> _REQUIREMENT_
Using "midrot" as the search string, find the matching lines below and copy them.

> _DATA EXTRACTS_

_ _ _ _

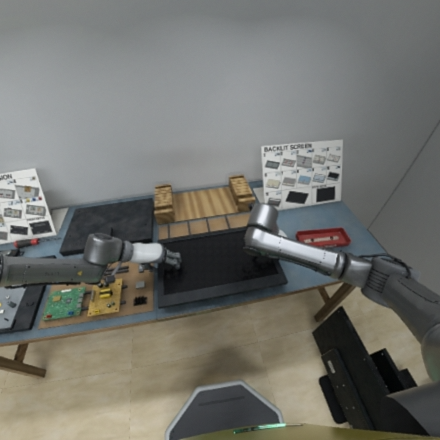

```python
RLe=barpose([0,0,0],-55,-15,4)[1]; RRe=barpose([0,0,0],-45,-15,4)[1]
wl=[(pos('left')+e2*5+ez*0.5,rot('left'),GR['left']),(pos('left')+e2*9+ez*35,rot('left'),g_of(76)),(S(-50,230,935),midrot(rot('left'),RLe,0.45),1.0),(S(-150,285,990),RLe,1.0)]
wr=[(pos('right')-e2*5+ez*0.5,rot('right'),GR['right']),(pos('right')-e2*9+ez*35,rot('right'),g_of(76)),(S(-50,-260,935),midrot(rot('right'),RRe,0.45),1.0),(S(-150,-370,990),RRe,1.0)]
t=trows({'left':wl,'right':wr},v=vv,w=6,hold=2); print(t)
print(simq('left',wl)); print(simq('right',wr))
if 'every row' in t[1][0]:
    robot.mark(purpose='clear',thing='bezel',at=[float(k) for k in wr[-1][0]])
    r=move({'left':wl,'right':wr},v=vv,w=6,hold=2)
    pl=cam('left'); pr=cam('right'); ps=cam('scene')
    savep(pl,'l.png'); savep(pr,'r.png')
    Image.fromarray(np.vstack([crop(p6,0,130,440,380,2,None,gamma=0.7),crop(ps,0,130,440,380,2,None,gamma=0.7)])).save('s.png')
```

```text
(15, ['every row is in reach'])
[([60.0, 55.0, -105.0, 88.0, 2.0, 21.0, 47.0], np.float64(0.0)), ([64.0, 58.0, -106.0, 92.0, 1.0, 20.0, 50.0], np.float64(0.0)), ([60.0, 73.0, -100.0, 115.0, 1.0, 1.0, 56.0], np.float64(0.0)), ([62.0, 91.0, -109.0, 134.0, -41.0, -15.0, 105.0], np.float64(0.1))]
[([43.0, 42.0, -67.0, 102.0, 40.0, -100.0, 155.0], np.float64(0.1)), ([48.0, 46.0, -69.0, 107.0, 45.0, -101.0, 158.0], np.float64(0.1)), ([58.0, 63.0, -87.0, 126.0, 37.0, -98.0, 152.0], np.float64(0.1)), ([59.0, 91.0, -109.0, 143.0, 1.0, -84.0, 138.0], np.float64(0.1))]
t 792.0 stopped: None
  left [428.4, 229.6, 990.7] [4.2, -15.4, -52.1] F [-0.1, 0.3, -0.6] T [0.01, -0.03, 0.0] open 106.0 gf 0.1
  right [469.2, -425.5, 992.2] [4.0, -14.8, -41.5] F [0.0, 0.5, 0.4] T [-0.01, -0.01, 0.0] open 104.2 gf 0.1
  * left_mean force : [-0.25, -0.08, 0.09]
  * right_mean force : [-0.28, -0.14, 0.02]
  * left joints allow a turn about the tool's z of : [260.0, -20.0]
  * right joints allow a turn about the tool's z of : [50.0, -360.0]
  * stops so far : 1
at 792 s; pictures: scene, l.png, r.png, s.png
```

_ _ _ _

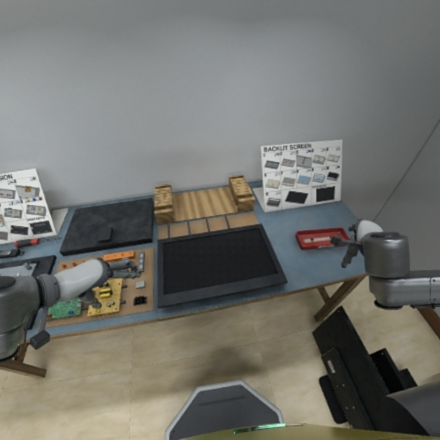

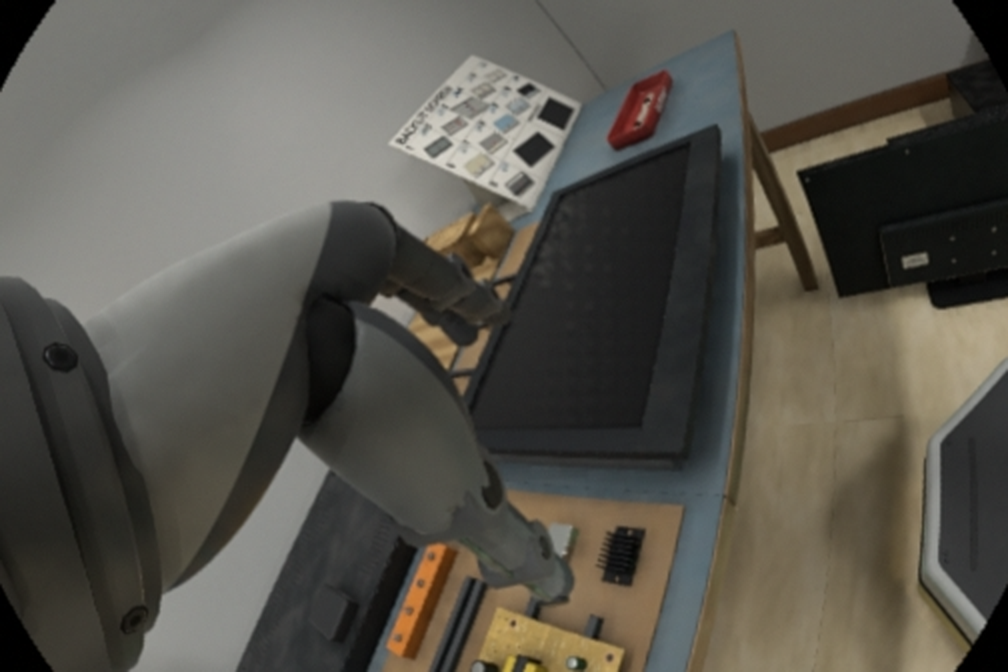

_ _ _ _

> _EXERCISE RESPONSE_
wl=[(pos('left')+e2*5+ez*0.5,rot('left'),GR['left']),(pos('left')+e2*9+ez*35,rot('left'),g_of(76)),(S(-50,230,935),midrot(rot('left'),RLe,0.45),1.0),(S(-150,285,990),RLe,1.0)]
wr=[(pos('right')-e2*5+ez*0.5,rot('right'),GR['right']),(pos('right')-e2*9+ez*35,rot('right'),g_of(76)),(S(-50,-260,935),midrot(rot('right'),RRe,0.45),1.0),(S(-150,-370,990),RRe,1.0)]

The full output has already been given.